In recent decades, organic solvents have been used in the research of new sorbents in FGD.^3,4 In our previous work, solubilities of SO₂ in ethylene glycol derivatives were determined, and the interaction mechanism was also investigated.^5,6 It indicates that ethylene glycol dimethyl ethers exhibit better SO₂ absorptions than ethylene glycol because of the charge-transfer interaction between S atoms and O atoms. In addition, the solvents can be regenerated by N₂ bubbling and heating. However, volatilization of the solvents occurs in the regeneration process of industrial application, which may cause the VOCs pollution. Ionic liquids (ILs) with unique properties, such as high thermal stability, negligible vapour pressure, wide liquid temperature range, and tunable structure, have been widely investigated in FGD. Numerous ILs based on guanidinium,^7–9 imidazolium,^10–12 pyridinium,¹³ and phosphonium¹⁴ have been prepared and applied in SO₂ removal. Furthermore, ether-functionalized^15–21 and anion-functionalized task-specific ionic liquids^22–24 were synthesized to improve the SO₂ absorption capacity, which is attributed to the multiple binding sites for SO₂ in the functionalized ions. Generally, the preparation of ionic liquids needs several steps, and the conventional ILs are far more expensive than organic liquids. So a new kind of ILs, which can be prepared conveniently, is still needed. Hu and co-workers have prepared the acid salt ionic liquids and determined the SO₂ absorption of these ionic liquids. These ionic liquids exhibit good SO₂ absorption ability and low energy consumption.^25,26

The interactions between Li⁺ and organic solvents, such as crown ethers,²⁷ poly(ethylene glycol)s,²⁸ and acetamide,²⁹ have been widely investigated in the past few years. Because of the coordination effect, lithium salts can dissolve into these solvents, and the obtained mixtures are ionic liquids.³⁰ These solvents have been widely used in the investigation of supermolecule systems, nonaqueous electrolytes in Li batteries,³¹ and CO₂ removal.³² Here, we prepared a series of glyme–lithium salt ionic liquids, and investigated their absorptions of SO₂.

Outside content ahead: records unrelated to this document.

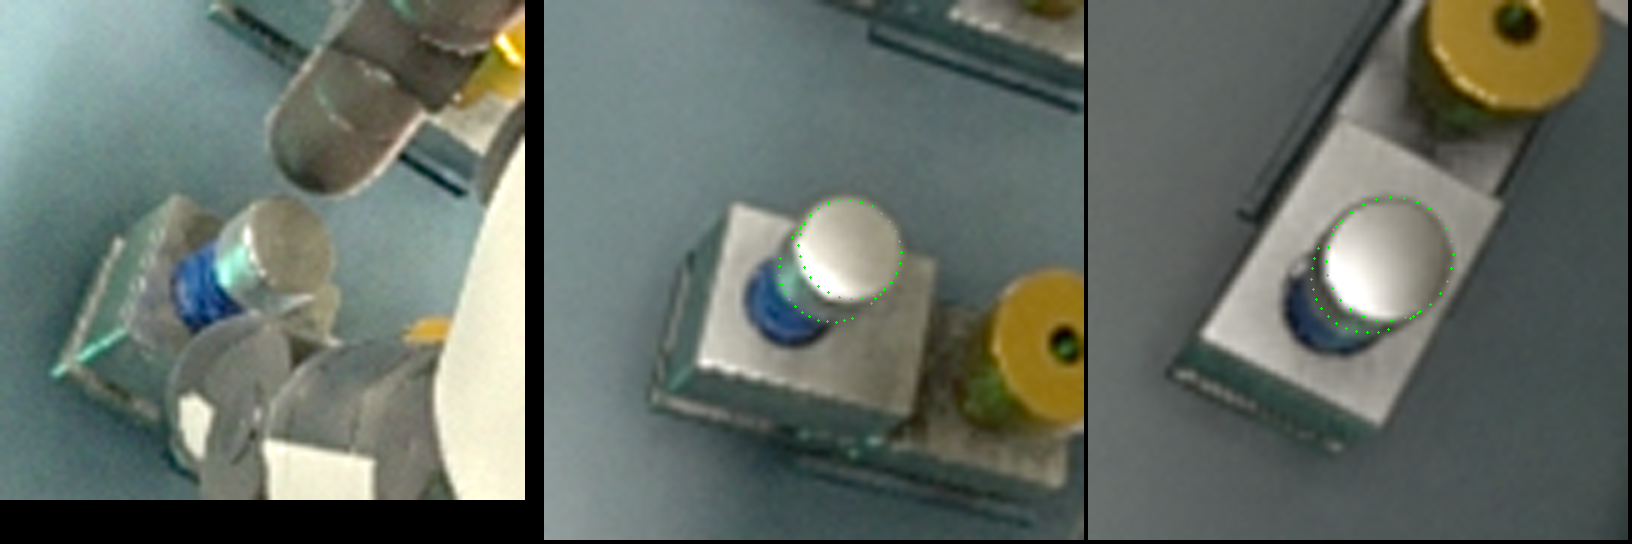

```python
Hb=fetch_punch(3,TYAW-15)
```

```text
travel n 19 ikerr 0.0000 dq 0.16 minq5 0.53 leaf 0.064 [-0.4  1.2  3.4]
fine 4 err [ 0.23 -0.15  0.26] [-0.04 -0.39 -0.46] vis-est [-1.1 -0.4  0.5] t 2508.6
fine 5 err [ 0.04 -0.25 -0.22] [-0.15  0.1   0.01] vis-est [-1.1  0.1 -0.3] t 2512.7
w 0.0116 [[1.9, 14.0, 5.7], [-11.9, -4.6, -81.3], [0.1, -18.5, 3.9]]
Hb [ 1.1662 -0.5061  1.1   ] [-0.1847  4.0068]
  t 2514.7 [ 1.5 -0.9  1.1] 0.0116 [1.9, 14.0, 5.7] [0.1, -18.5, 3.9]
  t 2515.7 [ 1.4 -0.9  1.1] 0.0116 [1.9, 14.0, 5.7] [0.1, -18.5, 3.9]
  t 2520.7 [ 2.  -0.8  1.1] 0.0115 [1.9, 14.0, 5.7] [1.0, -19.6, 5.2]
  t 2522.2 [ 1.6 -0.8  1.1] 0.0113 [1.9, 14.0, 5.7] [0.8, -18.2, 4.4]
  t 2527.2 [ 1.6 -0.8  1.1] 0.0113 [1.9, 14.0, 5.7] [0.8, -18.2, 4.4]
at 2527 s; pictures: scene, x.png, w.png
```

The glyme–Li salt ionic liquids were simply prepared by stirring and heating at 353 K for 30 min after the mixing of lithium salts and glymes in quantitative yield. The formed products are colourless and transparent ionic liquids. The cations of the ionic liquids are formed by complexation of Li⁺ and neutral ligands such as tetraglyme (as shown in Scheme 1).³⁰ Here, different kinds of glymes, including glyme (G1), diglyme (G2), triglyme (G3) and tetraglyme (G4) were selected to prepare the target ionic liquids, and both of urea and tetraethylene glycol were also employed to make a comparison. What's more, different Li salts like LiNTf₂, LiClO₄, LiOTf, and LiBF₄ was also used to investigate the effect of anions.

Scheme 1 Structure of [Li-tetraglyme]⁺ ion before and after SO₂ absorption.

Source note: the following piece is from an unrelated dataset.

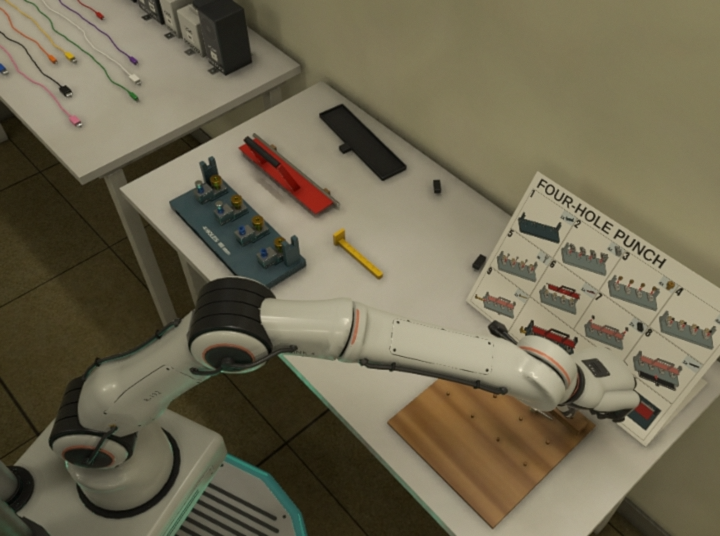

The structures of the glyme–Li salt ionic liquids were confirmed by IR and ¹H-NMR. For ¹H-NMR, an external reference (D₂O) method was used to avoid the solvent effect of deuterated reagents. As shown in Fig. 1, the chemical shifts of all hydrogen atoms in triglyme move upfield from 3.77, 3.93, and 4.02 to 3.63, 3.82, and 3.90, respectively, after the formation of [Li-triglyme][NTf₂]. It's because the deshielding effect caused by oxygen atoms is inhibited owing to the interaction between Li⁺ and oxygen atoms in glymes. A similar result was also obtained for [Li-tetraglyme][NTf₂] ionic liquid (see Fig. S1 in ESI†).

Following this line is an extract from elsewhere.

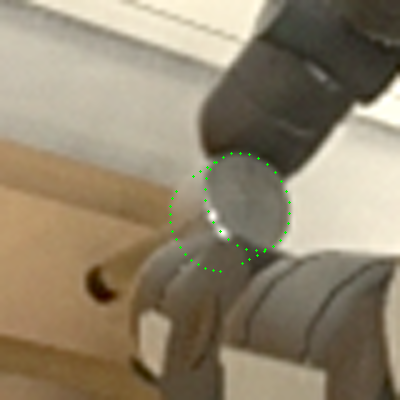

Fig. 1 ¹H-NMR spectra of triglyme, [Li-triglyme][NTf₂] and [Li-triglyme][NTf₂] after SO₂ absorption, with D₂O as an external reference.

The thermostability of sorbents used in flue gas desulfurization is also very important. High-boiling solvents can efficiently reduce the volatilization of organic compounds, especially in the regeneration process. Thermal gravimetric analysis (TGA) of the glyme–lithium salt ionic liquids were conducted, and the results are shown in Fig. 2.

Fig. 2 Thermal gravimetric analysis of triglyme, tetraglyme, [Li-triglyme][NTf₂] and [Li-tetraglyme][NTf₂].

It indicates that the deposition temperature (T_d) of the tetraglyme increases significantly from 379 K to 446 K after the formation of [Li-tetraglyme][NTf₂]. More interestingly, T_d of [Li-triglyme][NTf₂] is almost as high as [Li-tetraglyme][NTf₂], which means the formation of Li-glyme cations can effectively reduce the solution volatilization, especially for small molecules. Considering that the temperature of regeneration process is about 353 K, the [Li-glyme][NTf₂] ionic liquids can be used in SO₂ absorption and deposition cycles without a significant solvent loss.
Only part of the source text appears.